Schematics of the conduction (grain) and depletion (grain boundary) regions of ZnO illustrates the changes in valence (Evb) and conduction (Ecb) band structure of ZnO nanoparticles between dark and UV conditions while under vacuum (A), with exposure to oxygen gas (B), and with exposure to water vapor (C).

The adsorption of water vapor at the ZnO surface displaces adsorbed atomic and molecular oxygen, releasing electrons into the depletion layer, and resulting in decreased resistivity14. Under UV irradiation, isolated H2O molecules are physisorbed on the ZnO surface without dissociation and hydrogen bonding of successively adsorbed H2O molecules induces dissociation of adjacent water molecules, removing both photogenerated electrons and holes, Fig. 1C 25, 26. Since interaction of O2 and H2O with ZnO proceeds via different mechanisms, it is expected to lead show observable difference in ZnO electrical response at room temperature.
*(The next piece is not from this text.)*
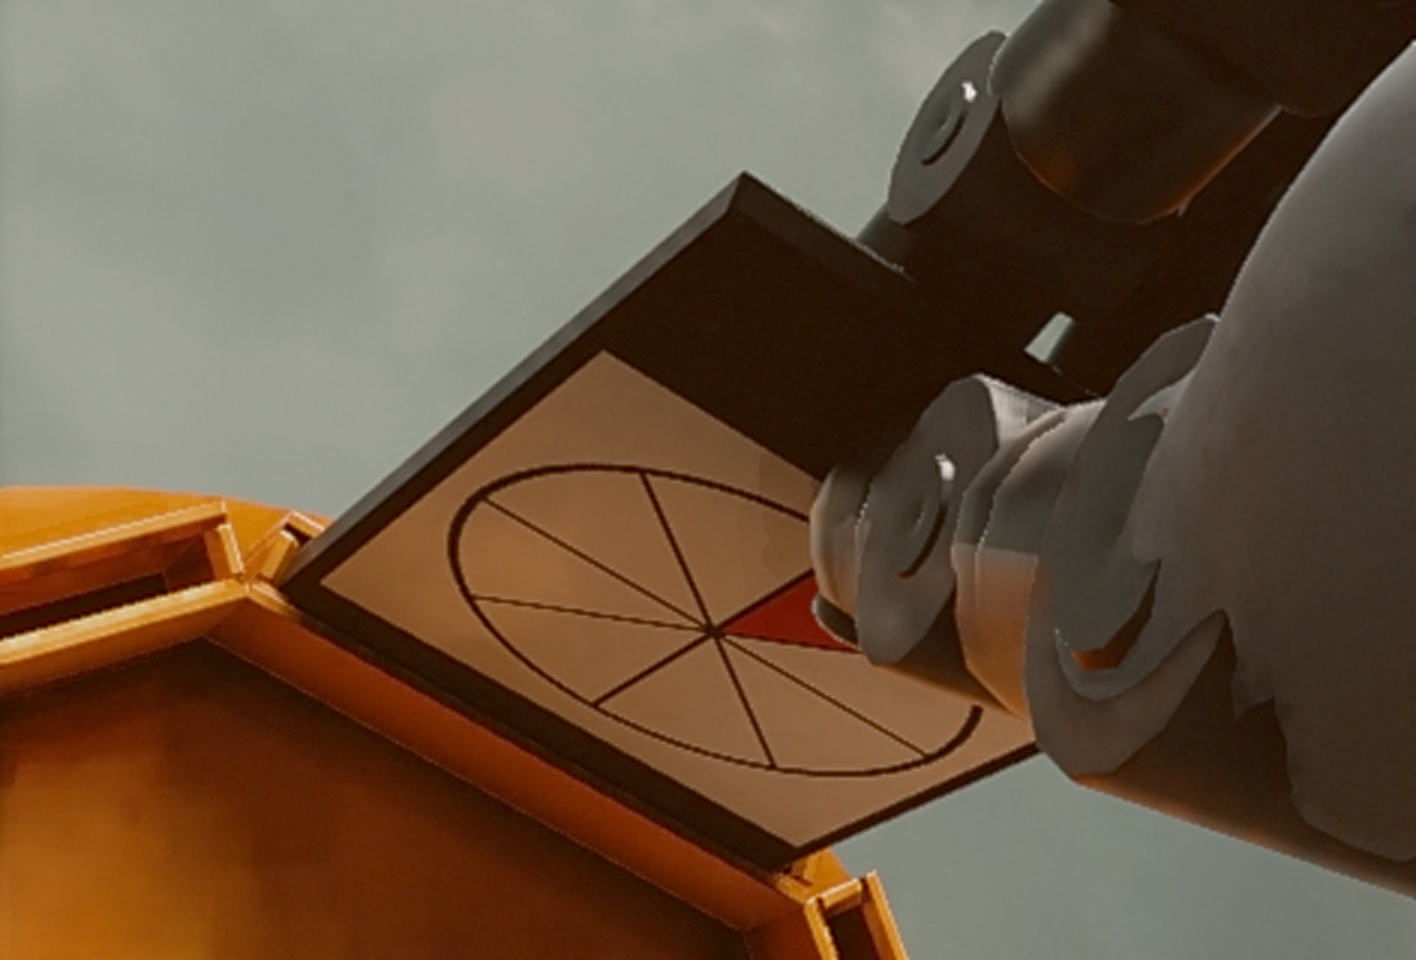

However, it is not typically possible to differentiate between O2 and H2O response from the electrical resistance response alone, regardless of whether thermal- or UV-activation is implemented.

Here we report on an approach to differentiate between O2 and H2O responses using a combination of statistical methods and machine learning techniques applied to impedance responses of ZnO films under dark and UV-irradiation at room-temperature. Our molecular dynamic (MD) simulations show that the adsorption energy on ZnO differs for O2 and H2O, and that the adsorption energy is ultimately influenced by the extent of ZnO hydroxylation, as well as the presence of Zn and O vacancies. We argue that by integrating resistive, capacitive, and time-dependent sensor responses with statistical analysis, it is possible to discriminate between analytes which interact with the sensor material via similar, but distinct, mechanisms. Kelvin Probe Force Microscopy (KPFM) measurements confirm that confirm that the adsorption of water on the ZnO surface leads to decrease in surface potential, due to adsorbed water molecules increasing the surface electron density.

Results and Discussion

Pulsed-laser deposition (PLD) of ZnO was found to form a polycrystalline film comprised of c-axis oriented hexagonal ZnO, Fig. 2A. The morphology and crystalline structure of the ZnO films were found to be similar on both polyimide and silicon substrates, substantiating previous reports, thus we focused our efforts on the flexible polyimide substrates27, 28. SEM images show 85 nm tall (film thickness), ZnO columnar structures with diameter ranging from ~5 to ~25 nm, Fig. 2B,C. The electrical properties of ZnO film, and can be modeled as the sum of the contributions of ZnO grains and the grain boundaries, Fig. 1.

Figure 2
figure 2

X-ray diffraction spectra showing the c-axis oriented hexagonal structure of the ZnO film on a polyimide substrate (A). Surface (B) and cross-section (C) SEM images indicated a film of 85 nm ZnO film deposited by PLD on a SiO2/Si substrate at 250 °C.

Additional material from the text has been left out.